What is the evidence for these accusations? We don't know for sure, because the full argument is in Sirois' upcoming book. But the article gives a few statistics:

-- Forty-two percent of francophone Québeckers who played three or more years in the NHL won a trophy or were named to the All-Star team. "Only francophones at the highest level were able to have lasting careers," Sirois said.

-- Of all 16-year-old players at the midget level in Quebec, 1 in 334 anglophones was eventually drafted, but only 1 in 618 francophones.

-- Francophone players in Quebec are less likely to get drafted than anglophone players in Quebec, and they go lower in the draft.

-- Of the 763 francophones drafted since 1970, one-third of them went to four teams: the Quebec Nordiques, Montréal Canadiens, Buffalo Sabres, and Philadelphia Flyers. (The teams drafting the fewest francophones were the Dallas Stars, Nashville Predators, and Phoenix Coyotes.)

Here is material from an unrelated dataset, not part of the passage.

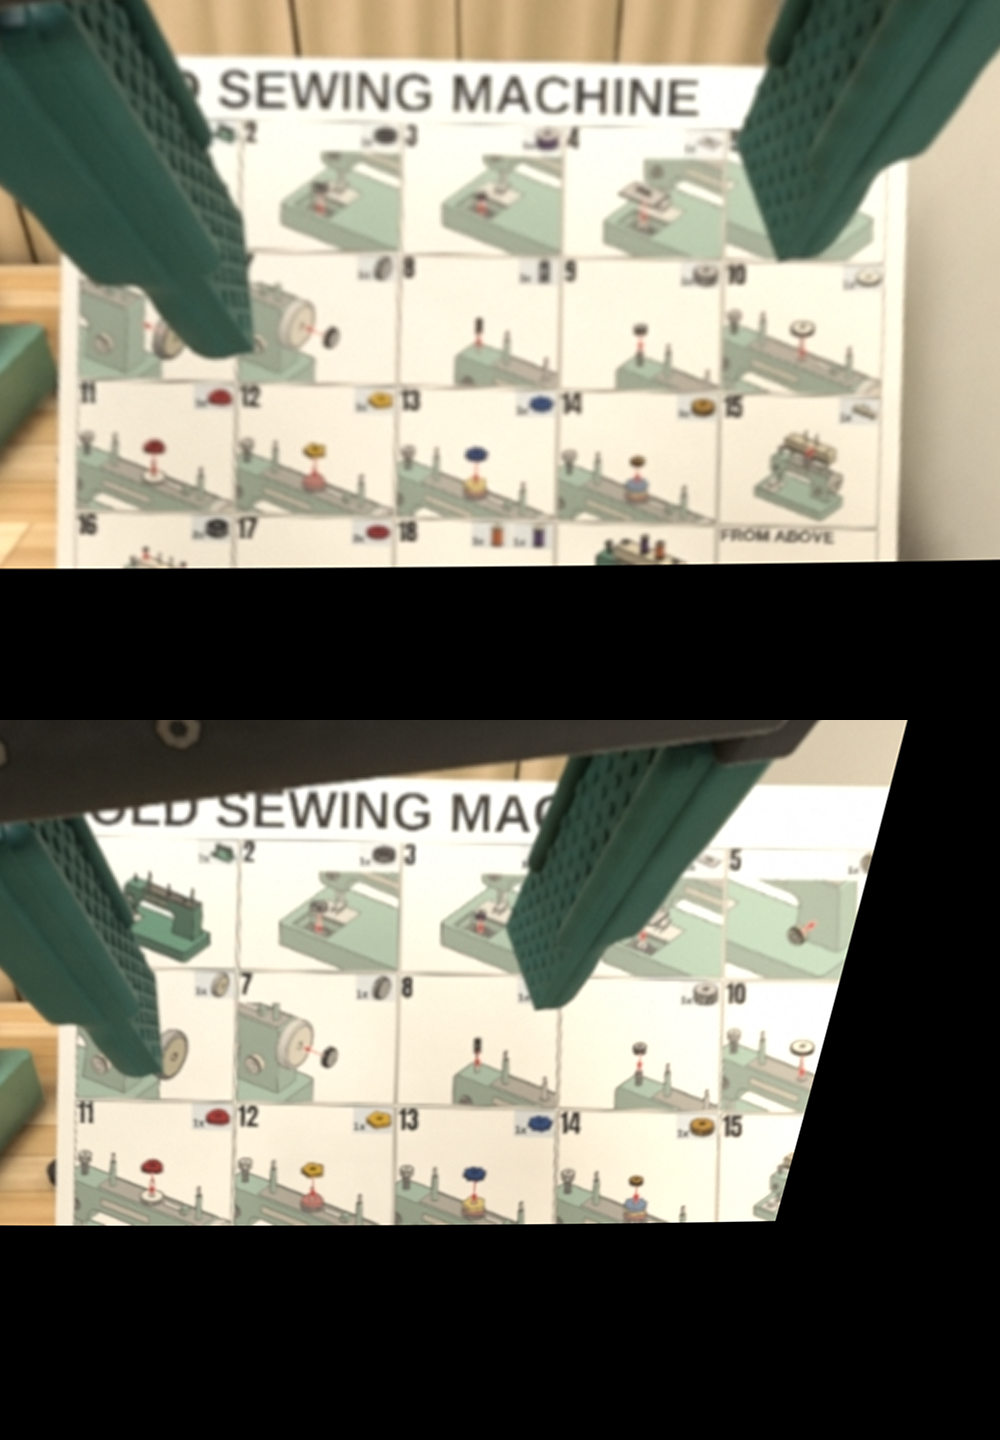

-- Sometimes, undrafted players manage to eventually make it into the NHL. That group represents 10% of players overall, but 19% of players from Québec, suggesting that more francophone players are going overlooked.

Since the Post reporter wrote that he had obtained a pre-publication copy of the book, we can probably assume these are the most damning facts behind the accusations.

But are they actually evidence of discrimination? In every case, there are other, more plausible, explanations for the results. Let's take them one by one.

1. 42% of francophone Quebeckers who played three or more years in the NHL won a trophy or were named to the All-Star team.

The idea, presumably, is that to last in the NHL as a francophone, you have to be really, really good. But where's the evidence? Maybe the figure for anglophones is even higher than that? Forty-two percent sounds like a lot, but it's meaningless without a comparison number.

But maybe the lack of a contrasting figure for English Canada is the reporter's fault. Let's suppose the book has the anglophone number, and it's less. Does that prove anything?

No, actually, it doesn't. This is an old argument, actually. A couple of decades ago, baseball was accused of discriminating against blacks on similar evidence: there were lots of blacks in the league leaders, but fewer blacks as marginal players. Bill James effectively rebutted the argument then, based on the characteristics of the distribution of players.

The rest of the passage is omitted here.